Translations: German, French

In her pamphlet Paul of Tarsus, or Christianity and Jewry, Savitri Devi argues that Christianity is not the creation of Jesus Christ, but of Saint Paul.[1] Savitri even entertains the possibility that Jesus never existed. And even if he did, she argues, the teachings attributed to him in the Gospels are those of an impractical visionary, not the founder of an organized religion. Instead, the true founder of Christianity is Saint Paul, originally known as Saul of Tarsus.

Paul was both a deeply orthodox Jew and a man of cosmopolitan education and experience. In keeping with his orthodoxy, Paul initially persecuted the followers of Jesus. Then came his conversion on the road to Damascus. Savitri argues that this conversion was not a flash of mystical insight, but a stroke of political genius. Paul’s understanding of the world of the non-Jews was far better than that of his superiors in Jerusalem. In light of this understanding, he realized that Christianity could become an ideal tool for establishing the spiritual and economic domination of Jewry over the rest of the world.

Christianity contributes to Jewish domination in at least two ways. First, Christianity gives a special Providential role to the Jews in the religion of non-Jews. Second, Christianity preaches the equality of all races and men. This leads to the mixing of races and the decline of national consciousness among non-Jews. But as long as Jews retain their racial consciousness and solidarity, they will gain greater and greater advantage as these decline in other peoples.

Savitri’s account of Paul is heavily influenced by Nietzsche’s in The Anti-Christ.[2] Like Savitri, Nietzsche describes Jesus as an impractical idealist, not as the founder of a religion. Jesus was a “free spirit,” entirely detached from the material world and fixed intellectual formulas. His teaching was his life. He offered, “A new way of living, not a new belief.”[3] Redemption is a way of living by which one feels oneself in Heaven while in the midst of Hell: “The ‘Kingdom of Heaven’ is a condition of the heart—not something that comes ‘upon the earth’ or ‘after death’.”[4]

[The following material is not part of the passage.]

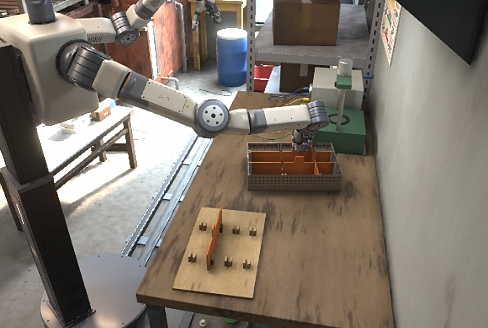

Like Savitri, Nietzsche regards Paul as the true founder of Christianity. Nietzsche describes the Jews as, “a nation of the toughest vital energy which, placed in impossible circumstances, voluntarily, from the profoundest shrewdness in self-preservation, took the side of all décadence instincts—not as being dominated by them but because it divined in them a power by means of which one can prevail against the ‘the world’.”[5] Nietzsche numbers “the Christianity of Paul” among these decadence movements.[6]

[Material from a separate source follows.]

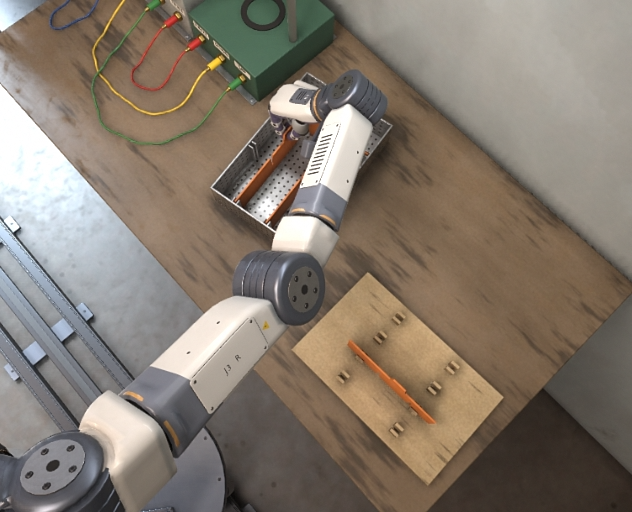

Unlike Savitri, however, Nietzsche does not think Paul’s sole or primary motive is the love of Jewry, but rather the morbid hatred of the physical and spiritual health epitomized by the culture of Greece and the empire of Rome: “Paul was the greatest of all apostles of revenge”[7]—the revenge of the botched and inferior against the higher types of humanity, against the natural aristocracy. Paul was,

Chandala hatred against Rome, against “the world,” become flesh and genius, the Jew, the eternal Jew par excellence. . . .What he divined was that with the aid of the little sectarian movement on the edge of Judaism one could ignite a “world conflagration,” that with the symbols “God on the Cross” one could sum up everything down-trodden, everything in secret revolt, the entire heritage of anarchist agitation in the Empire into a tremendous power.[8]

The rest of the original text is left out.